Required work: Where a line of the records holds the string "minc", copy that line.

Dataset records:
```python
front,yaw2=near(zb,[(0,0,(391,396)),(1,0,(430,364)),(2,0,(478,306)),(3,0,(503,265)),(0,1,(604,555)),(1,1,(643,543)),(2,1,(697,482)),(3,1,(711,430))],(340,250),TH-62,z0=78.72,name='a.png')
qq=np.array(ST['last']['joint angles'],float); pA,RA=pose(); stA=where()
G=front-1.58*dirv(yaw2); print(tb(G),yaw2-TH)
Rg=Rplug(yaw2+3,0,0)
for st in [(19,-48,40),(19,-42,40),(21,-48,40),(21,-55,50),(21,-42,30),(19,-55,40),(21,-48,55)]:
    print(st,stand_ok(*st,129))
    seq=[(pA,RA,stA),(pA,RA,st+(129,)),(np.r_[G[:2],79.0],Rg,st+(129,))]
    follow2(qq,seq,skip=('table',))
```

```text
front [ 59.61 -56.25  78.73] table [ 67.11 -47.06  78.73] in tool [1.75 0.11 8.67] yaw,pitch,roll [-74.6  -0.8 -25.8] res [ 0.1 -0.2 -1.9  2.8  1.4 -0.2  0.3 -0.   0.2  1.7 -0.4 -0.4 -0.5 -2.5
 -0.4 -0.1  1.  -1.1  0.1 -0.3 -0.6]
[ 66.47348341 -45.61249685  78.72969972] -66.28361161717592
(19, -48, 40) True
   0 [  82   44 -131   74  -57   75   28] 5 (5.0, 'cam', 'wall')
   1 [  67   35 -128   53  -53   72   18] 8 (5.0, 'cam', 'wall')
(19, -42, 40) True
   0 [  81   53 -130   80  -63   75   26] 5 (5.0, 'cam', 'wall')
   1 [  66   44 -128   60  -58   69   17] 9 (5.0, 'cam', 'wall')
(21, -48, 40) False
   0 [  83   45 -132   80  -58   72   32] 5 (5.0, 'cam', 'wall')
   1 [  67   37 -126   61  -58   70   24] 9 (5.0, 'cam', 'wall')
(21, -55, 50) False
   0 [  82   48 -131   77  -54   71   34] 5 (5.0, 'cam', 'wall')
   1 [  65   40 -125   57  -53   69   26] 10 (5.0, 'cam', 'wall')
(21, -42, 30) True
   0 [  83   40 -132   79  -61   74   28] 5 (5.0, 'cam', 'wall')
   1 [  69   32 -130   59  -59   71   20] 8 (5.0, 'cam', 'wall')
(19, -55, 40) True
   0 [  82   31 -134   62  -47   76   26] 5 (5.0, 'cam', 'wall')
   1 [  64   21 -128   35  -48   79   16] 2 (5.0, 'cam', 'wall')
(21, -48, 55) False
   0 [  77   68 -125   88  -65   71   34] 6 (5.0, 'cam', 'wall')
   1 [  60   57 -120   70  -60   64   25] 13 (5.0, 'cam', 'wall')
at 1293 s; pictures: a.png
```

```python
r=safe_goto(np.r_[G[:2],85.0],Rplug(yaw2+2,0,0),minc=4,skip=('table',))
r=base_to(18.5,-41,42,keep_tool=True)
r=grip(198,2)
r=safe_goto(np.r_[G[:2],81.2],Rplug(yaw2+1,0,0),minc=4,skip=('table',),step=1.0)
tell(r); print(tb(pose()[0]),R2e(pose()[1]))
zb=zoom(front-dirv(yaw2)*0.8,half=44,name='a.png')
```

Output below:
r=safe_goto(np.r_[G[:2],85.0],Rplug(yaw2+2,0,0),minc=4,skip=('table',))
r=safe_goto(np.r_[G[:2],81.2],Rplug(yaw2+1,0,0),minc=4,skip=('table',),step=1.0)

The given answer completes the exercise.